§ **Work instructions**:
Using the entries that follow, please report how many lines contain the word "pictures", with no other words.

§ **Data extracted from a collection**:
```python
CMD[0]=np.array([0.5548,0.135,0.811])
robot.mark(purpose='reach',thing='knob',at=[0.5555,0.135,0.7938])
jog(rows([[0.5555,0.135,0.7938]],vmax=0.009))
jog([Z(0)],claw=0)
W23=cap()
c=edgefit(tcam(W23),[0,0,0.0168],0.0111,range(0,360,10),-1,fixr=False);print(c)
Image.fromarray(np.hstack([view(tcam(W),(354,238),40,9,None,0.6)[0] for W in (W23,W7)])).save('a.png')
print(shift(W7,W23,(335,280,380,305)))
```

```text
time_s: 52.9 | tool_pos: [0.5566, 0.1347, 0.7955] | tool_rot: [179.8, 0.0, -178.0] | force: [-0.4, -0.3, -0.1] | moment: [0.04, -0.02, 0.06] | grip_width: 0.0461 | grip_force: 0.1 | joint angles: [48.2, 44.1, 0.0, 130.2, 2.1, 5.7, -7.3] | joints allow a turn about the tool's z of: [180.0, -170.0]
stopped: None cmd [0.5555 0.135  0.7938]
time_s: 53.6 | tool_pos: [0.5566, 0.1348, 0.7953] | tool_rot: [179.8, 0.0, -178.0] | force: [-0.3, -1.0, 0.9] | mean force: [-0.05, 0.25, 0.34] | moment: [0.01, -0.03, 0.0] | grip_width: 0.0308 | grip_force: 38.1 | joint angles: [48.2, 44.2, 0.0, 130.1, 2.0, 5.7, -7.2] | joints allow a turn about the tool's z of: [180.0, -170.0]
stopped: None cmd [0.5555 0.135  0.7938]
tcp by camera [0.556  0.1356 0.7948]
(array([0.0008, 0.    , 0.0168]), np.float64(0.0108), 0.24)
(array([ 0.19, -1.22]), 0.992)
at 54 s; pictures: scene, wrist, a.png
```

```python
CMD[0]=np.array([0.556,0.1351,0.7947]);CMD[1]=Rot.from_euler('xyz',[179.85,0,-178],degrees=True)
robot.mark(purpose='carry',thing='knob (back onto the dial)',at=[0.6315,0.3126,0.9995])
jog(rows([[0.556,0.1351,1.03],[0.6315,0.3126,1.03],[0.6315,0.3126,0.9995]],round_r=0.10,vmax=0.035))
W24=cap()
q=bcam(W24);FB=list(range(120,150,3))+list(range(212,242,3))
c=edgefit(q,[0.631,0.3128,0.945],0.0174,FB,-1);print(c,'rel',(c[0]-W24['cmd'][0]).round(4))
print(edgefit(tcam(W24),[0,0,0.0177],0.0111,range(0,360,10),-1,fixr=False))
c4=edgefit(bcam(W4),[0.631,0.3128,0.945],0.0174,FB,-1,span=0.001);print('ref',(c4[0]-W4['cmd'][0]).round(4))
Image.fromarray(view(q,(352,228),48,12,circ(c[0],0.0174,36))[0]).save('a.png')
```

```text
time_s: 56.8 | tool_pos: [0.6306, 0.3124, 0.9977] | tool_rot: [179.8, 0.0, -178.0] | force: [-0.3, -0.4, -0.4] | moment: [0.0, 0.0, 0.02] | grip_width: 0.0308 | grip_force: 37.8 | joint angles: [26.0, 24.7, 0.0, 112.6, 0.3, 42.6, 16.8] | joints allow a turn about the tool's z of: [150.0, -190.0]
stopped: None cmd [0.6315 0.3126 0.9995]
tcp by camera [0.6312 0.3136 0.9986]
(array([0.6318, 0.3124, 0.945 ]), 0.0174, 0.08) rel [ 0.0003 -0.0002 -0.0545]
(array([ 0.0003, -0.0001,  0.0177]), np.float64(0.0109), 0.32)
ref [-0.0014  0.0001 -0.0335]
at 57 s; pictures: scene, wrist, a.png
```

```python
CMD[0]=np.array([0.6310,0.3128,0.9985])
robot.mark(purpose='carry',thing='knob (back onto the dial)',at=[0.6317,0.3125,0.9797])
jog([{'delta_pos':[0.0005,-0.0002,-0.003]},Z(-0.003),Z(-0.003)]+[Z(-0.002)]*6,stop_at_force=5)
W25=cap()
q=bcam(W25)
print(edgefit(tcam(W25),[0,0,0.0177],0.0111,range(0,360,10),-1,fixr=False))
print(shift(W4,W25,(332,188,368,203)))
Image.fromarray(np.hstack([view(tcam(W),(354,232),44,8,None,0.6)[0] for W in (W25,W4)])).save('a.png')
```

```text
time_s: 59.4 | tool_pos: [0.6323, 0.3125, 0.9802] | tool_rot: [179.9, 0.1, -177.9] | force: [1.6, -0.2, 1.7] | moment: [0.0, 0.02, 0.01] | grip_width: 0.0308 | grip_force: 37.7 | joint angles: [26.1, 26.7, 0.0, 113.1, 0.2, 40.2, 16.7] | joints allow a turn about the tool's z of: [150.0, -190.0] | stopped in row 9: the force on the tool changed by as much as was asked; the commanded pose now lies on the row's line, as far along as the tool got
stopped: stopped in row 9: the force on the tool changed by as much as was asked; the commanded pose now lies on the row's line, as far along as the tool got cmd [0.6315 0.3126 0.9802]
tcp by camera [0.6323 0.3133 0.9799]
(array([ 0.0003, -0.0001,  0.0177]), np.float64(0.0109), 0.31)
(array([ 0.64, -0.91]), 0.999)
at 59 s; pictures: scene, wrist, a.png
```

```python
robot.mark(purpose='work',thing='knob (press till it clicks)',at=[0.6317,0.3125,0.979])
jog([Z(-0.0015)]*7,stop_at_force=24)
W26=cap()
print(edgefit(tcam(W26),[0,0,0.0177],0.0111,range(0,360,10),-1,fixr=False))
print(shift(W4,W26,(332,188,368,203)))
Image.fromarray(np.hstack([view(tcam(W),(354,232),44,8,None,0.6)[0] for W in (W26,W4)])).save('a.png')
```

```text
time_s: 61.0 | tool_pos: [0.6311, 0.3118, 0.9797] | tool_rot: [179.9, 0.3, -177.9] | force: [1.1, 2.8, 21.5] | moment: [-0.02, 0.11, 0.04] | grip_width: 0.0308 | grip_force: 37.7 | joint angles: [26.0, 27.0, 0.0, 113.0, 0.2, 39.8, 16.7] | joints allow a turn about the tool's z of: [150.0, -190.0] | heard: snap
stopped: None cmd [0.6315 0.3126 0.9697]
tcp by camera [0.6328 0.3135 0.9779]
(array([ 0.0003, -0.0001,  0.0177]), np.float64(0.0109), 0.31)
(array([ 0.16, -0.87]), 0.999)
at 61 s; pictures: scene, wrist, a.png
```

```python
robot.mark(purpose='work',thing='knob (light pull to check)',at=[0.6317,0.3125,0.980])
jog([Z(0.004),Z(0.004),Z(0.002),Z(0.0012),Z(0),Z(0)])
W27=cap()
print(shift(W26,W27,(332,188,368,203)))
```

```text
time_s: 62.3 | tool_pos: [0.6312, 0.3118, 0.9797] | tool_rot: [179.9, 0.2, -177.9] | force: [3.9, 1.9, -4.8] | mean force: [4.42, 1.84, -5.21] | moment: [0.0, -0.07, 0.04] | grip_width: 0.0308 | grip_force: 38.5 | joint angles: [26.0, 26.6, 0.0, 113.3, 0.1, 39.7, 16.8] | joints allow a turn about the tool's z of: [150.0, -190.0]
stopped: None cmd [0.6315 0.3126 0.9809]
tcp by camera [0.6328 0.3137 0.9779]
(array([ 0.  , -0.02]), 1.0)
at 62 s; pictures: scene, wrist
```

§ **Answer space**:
5